ABSTRACT
Introduction: Brivaracetam (BRV) is an analog of levetiracetam (LEV) with 15–30 times greater affinity to SV2A and greater brain permeability than LEV. These properties have stimulated interest in its clinical trial data and post-marketing experience.
Areas covered: The authors provide a background on epilepsy and its treatment, discuss the racetam family of antiepileptic drugs to which BRV belongs, and then discuss BRV properties and its efficacy and tolerability in the treatment of epilepsy.

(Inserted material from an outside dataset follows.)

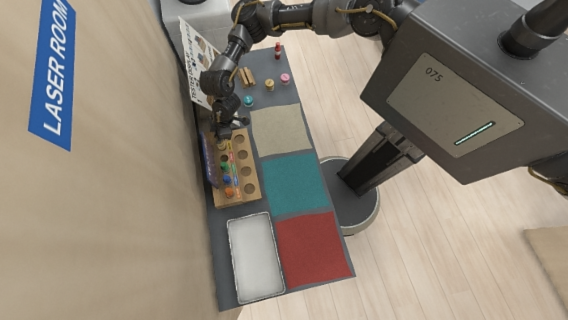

Expert opinion: While preclinical data suggest a broad spectrum of efficacy, BRV is only approved for focal epilepsy. The recommended starting dose is 100 mg per day, but in the absence of urgency, it may be prudent to start at 50 mg per day, considered the lowest effective dose. There was no added benefit when BRV was used adjunctively with LEV in clinical trials. However, post-marketing data suggest that some patients may experience improved seizure control when switching from LEV. Behavioral adverse effects seemed less common than with LEV, and most patients switched to BRV after experiencing behavioral adverse effects on LEV reported improvement. Prior or anticipated intolerability to LEV is the strongest indication for BRV in clinical practice.
Article highlights
Brivaracetam is an analog of levetiracetam acting on SV2A with greater affinity and selectivity.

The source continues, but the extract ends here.